The rich prey on the poor. Not every single individual rich person, of course; but many of them, and the system as a whole. To increase their personal wealth, some people, some companies – and some countries – prey on those who are poor.  But more than this, the poor prey on the poor. For example, the US Bureau of Justice has released statistics that show those at the bottom end of the household income scale are three times more likely to be burgled than those at the top end – those who have the least to lose are most likely to lose it. They’re also four to five times more likely to be assaulted. The same holds true from Mumbai to Durban to Sydney to Hong Kong. The poor prey on the poor (possibly because it saves the cost of a bus fare).

Of course, the rich are foolish if they think that the troubles of the poor will never affect them.

In 1959, Morris West wrote a book called ‘Children of the Sun’ about poverty in Naples. He predicted that, if the rich did not heed the dire state of the poor, they would need armed guards to accompany their children to school, and would in effect end up living in gilded prisons, terrified of their own countrymen. He was ignored.

Witness what has happened in the last forty years in Italy: kidnappings, murders, gang wars… not just of the criminal classes as is usually the case at the moment in New Zealand, but of those whose lives of privilege made them targets of envy.

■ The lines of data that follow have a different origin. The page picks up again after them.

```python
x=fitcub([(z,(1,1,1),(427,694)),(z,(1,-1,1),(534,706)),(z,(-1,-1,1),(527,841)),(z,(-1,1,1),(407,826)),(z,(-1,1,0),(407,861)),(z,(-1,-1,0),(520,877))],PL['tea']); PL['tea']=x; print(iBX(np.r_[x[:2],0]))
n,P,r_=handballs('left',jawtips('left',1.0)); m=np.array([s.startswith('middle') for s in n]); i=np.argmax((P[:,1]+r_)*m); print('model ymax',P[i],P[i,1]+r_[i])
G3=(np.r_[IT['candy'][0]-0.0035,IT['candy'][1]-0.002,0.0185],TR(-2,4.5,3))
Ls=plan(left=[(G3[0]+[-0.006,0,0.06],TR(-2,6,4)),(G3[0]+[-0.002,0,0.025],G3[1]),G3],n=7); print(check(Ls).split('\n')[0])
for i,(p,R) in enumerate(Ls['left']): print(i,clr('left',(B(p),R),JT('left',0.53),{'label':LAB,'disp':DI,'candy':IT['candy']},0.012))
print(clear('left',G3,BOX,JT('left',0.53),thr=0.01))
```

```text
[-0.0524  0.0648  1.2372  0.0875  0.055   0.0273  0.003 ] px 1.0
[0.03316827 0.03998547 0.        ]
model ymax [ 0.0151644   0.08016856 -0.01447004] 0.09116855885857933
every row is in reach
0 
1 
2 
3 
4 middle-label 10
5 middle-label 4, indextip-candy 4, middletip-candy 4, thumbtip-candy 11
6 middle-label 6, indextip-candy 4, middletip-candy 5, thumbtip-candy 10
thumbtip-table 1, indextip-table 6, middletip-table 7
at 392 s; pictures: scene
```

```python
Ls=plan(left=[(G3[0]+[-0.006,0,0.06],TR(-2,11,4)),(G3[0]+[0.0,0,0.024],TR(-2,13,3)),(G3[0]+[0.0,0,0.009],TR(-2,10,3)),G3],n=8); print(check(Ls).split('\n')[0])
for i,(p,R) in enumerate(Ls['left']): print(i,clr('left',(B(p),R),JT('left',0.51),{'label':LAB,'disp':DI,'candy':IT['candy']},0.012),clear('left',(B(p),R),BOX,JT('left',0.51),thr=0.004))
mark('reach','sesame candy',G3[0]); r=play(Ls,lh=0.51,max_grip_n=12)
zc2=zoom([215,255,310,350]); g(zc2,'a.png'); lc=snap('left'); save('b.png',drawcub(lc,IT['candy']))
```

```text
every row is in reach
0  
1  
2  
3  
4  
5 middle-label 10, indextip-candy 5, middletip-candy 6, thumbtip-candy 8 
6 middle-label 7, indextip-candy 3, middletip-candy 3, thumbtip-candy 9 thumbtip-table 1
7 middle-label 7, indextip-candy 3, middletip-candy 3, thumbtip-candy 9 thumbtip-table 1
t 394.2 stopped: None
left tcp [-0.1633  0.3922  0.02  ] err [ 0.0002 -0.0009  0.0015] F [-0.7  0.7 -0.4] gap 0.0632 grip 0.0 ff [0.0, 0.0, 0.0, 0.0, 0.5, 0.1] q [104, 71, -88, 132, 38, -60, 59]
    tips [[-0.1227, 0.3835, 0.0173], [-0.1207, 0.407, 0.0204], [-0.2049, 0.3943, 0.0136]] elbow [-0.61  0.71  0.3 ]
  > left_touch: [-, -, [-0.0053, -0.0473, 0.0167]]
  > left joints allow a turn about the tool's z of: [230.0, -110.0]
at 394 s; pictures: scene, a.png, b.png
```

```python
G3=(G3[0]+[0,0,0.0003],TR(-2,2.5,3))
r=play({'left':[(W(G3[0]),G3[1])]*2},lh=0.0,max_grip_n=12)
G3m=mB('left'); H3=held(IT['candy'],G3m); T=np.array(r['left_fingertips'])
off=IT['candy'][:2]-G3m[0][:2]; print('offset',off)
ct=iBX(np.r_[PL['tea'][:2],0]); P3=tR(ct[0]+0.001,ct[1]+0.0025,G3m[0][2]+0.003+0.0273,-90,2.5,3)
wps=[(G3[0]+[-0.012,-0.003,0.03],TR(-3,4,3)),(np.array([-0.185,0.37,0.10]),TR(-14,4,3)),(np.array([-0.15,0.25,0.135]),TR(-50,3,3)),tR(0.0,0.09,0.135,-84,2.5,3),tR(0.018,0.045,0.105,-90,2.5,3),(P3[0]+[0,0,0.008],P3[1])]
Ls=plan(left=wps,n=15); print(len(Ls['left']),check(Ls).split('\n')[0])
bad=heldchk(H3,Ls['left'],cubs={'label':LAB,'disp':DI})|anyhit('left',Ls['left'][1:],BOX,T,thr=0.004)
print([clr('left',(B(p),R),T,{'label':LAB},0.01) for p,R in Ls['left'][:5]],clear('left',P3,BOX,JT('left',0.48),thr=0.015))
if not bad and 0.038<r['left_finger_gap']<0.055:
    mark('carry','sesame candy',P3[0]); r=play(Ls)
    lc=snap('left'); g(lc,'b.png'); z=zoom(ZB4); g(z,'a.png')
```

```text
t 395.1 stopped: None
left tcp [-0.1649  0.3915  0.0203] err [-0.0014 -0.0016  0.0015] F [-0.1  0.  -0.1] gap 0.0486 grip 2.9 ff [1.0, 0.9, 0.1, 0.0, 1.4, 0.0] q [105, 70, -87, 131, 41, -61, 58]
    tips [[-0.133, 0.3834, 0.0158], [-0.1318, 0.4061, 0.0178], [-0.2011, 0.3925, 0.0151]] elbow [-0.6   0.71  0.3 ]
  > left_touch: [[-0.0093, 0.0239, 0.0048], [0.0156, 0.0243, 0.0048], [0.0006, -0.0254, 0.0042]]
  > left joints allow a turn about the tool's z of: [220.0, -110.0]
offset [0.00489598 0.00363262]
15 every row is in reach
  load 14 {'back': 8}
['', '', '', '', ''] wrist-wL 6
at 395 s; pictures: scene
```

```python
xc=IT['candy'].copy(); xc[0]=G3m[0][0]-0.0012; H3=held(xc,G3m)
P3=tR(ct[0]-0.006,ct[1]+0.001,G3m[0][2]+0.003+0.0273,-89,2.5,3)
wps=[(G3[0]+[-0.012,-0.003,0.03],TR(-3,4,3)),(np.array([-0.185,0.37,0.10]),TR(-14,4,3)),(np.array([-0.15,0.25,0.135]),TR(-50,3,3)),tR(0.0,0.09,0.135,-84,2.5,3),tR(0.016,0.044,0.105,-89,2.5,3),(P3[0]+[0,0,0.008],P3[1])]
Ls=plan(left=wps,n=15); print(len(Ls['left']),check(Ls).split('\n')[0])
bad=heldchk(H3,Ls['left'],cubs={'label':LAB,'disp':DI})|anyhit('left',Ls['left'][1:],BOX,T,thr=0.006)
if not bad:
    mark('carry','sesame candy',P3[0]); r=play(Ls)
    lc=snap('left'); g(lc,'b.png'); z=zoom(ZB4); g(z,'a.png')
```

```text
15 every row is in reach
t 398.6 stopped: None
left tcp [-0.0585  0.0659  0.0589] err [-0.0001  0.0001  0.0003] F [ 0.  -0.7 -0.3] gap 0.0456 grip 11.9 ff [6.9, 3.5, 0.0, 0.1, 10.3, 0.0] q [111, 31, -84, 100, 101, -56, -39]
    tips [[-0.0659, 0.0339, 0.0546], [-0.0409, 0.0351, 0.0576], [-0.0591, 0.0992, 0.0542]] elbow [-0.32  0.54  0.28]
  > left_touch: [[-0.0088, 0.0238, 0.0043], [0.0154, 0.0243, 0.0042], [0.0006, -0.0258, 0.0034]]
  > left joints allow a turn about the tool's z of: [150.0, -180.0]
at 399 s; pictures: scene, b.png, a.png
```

Social justice for all is not just a ‘nice’ thing to strive for; not just a piece of Catholic rhetoric (and suspect liberal Catholic rhetoric at that). Social justice is not just obeying the Gospel command to ‘love one another as I have loved you’ – though we haven’t obeyed that command without social justice. Social justice is enlightened self-interest; by helping others to live in dignity, we help ourselves.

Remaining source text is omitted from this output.